Candidate Deploys for Scala Services

My next project was part of a larger collaboration between the Platform and Productivity Engineering teams which is focused on developer experience and productivity. The goal was to make it so engineers developing Scala services could test new features against real data without impacting athlete experience. This involved lots of planning — the team spent around two weeks drafting documents that detailed use-cases, goals, implementation plans, and potential pitfalls of the project. To determine a baseline for measuring its success, we drafted a survey which we sent to engineers developing new services. The next steps, which comprised most of the rest of my internship, involved working on deployment configurations for these new services. This was meant to allow different deployments of the same service to be routed to, with a focus on normalizing service naming and making things backwards compatible (so engineers can work with the new configurations without breaking existing things).

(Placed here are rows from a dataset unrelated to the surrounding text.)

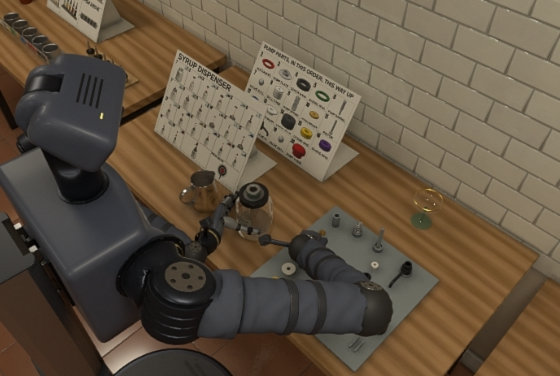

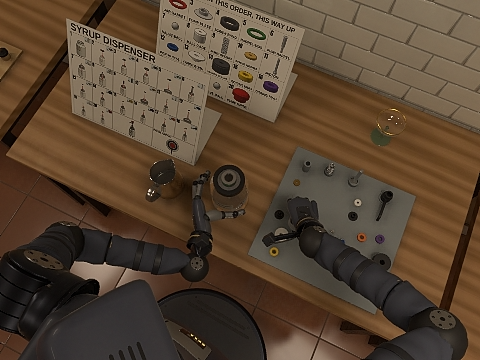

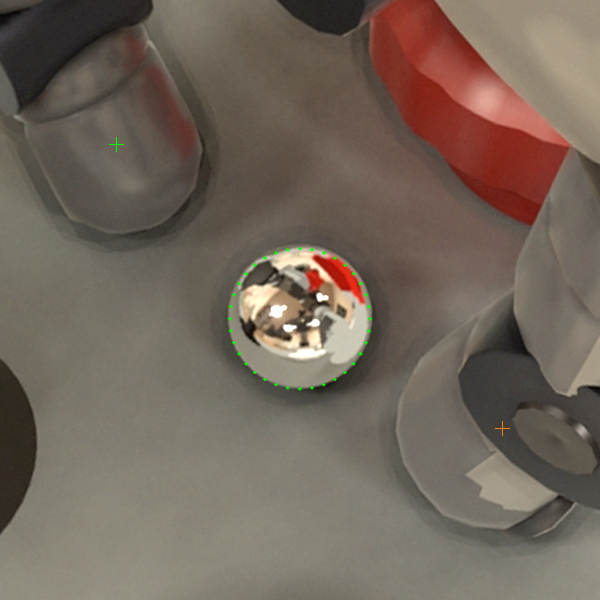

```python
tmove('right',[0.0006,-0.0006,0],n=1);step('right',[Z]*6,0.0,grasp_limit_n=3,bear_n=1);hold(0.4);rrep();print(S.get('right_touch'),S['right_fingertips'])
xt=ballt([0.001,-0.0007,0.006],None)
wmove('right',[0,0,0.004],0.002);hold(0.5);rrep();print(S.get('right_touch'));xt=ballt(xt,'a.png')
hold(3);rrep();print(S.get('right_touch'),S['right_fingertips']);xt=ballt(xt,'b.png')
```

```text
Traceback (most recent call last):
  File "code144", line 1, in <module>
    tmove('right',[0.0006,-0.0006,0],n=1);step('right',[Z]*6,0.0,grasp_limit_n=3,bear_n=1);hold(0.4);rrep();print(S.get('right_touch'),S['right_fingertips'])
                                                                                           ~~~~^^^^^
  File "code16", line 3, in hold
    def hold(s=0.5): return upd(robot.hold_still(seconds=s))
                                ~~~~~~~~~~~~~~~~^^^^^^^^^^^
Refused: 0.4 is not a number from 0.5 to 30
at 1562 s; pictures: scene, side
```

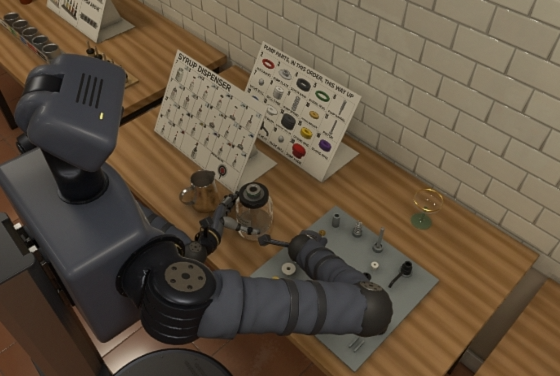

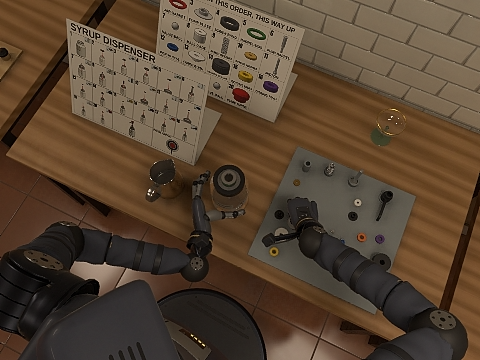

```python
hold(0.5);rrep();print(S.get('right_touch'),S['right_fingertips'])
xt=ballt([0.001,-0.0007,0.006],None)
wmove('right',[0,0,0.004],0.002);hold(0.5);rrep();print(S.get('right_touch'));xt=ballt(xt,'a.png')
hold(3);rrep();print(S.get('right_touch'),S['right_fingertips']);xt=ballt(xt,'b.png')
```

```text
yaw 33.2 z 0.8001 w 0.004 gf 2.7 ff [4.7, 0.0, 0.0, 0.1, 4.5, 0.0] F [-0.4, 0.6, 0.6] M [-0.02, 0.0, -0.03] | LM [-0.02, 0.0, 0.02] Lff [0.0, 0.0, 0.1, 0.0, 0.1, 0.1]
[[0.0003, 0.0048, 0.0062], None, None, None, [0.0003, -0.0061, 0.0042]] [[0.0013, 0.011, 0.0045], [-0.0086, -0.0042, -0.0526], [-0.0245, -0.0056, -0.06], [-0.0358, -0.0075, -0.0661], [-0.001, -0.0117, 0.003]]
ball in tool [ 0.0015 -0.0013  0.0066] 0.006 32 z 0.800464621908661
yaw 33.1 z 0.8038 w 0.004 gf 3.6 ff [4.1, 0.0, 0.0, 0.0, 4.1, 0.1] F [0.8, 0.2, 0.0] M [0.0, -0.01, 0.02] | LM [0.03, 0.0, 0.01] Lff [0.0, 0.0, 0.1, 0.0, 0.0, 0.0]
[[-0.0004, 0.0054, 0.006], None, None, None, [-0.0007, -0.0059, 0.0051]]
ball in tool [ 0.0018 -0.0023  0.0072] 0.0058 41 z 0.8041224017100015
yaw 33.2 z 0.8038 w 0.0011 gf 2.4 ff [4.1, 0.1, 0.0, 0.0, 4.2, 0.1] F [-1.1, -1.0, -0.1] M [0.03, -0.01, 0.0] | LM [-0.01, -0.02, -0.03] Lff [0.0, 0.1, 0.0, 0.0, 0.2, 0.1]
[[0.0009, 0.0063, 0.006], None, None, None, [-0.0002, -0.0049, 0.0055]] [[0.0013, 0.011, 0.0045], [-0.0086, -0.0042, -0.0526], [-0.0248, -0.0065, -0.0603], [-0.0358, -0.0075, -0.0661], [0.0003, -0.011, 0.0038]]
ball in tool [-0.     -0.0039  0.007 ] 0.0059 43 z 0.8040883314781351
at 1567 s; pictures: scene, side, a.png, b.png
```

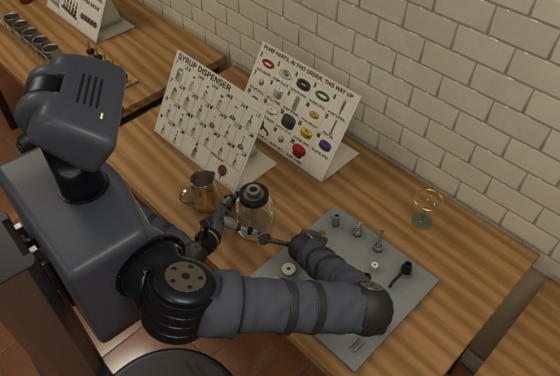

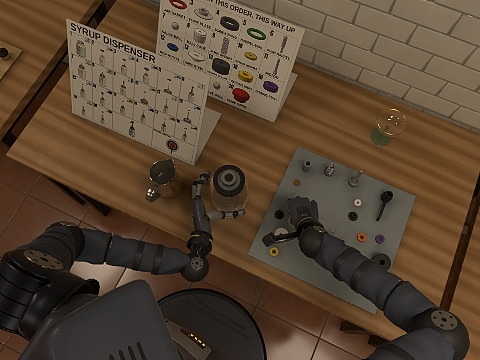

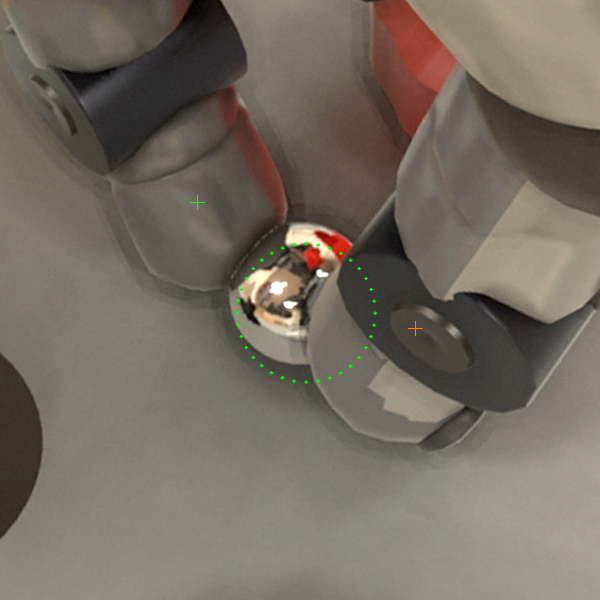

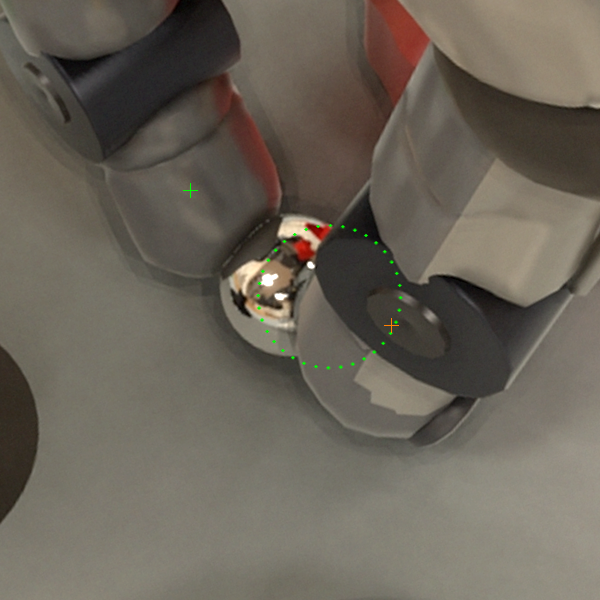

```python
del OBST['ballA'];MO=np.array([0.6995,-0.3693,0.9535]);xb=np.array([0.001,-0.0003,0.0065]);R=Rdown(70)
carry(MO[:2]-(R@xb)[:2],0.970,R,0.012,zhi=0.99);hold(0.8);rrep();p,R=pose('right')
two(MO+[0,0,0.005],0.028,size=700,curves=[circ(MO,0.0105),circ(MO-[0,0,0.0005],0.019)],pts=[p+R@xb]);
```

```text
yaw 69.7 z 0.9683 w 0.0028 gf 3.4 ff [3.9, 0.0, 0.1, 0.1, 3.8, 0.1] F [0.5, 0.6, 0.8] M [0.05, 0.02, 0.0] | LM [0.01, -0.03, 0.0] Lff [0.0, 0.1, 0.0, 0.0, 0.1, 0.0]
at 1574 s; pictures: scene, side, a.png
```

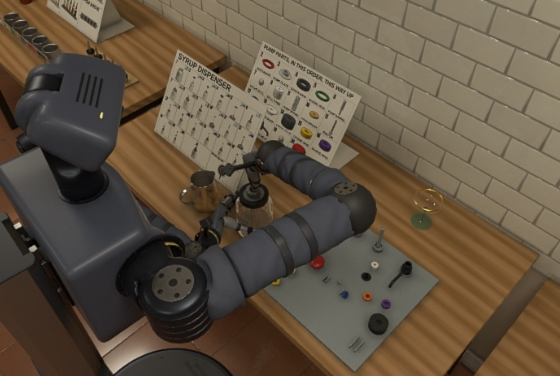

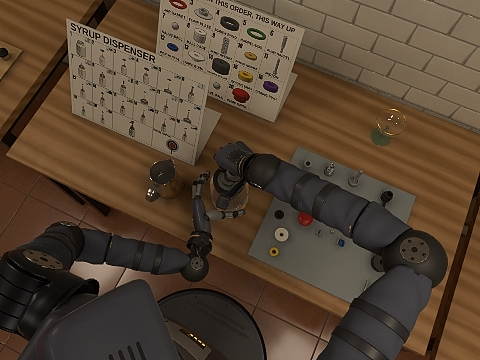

Working on this project reminded me that understanding your customers is important. Before this summer, my idea of “customers” had constituted end-users, such as the athletes who use the Strava app and website — I hadn’t considered internal users, like other Strava engineers. However, in writing docs that would be easily understandable for the Airbrake project, and in using surveys to collect metrics to understand how people might benefit from service canaries, I realized the importance of having a customer in mind.

Fun Non-technical Things

This summer, I learned how to make mochi with other #womenintech at Strava, went kayaking for the first time at a team off-site, befriended several dogs at the company picnic and on company-wide Dog Fridays, contributed two new coffee-related Slackmojis (:philz: and :philz-no-mint:), and discovered that many of my coworkers like Taylor Swift as much as I do. Most importantly, I went on so many one-on-ones that I think I may have set a company record, and met several incredibly smart, interesting people at Strava as a result. I made an effort to eat lunch, get coffee, and just chat with not only the engineers on my team, but also analysts, engineers, and product managers across the different teams at Strava. My advice to new interns is to definitely try to meet as many people across the company as possible — you will learn about the building blocks of the organization, the range of potential opportunities in the industry, and how to grow as an individual and professional from people who were once in your shoes.

Special thanks to Matt, Connor, and Sara (my mentors), to Julie and Aidan (my Jams team), to everyone I had one-on-ones with (Adam, Annie G., Brian T., Cathy, Chris G., David, Dickson, Elyse, J, Jeff, Kevin, Lulu, Melissa, Merty, Mindy, Nathan, Raf, Varun, Will S., and Yudi) and to the countless other people who helped me throughout my internship!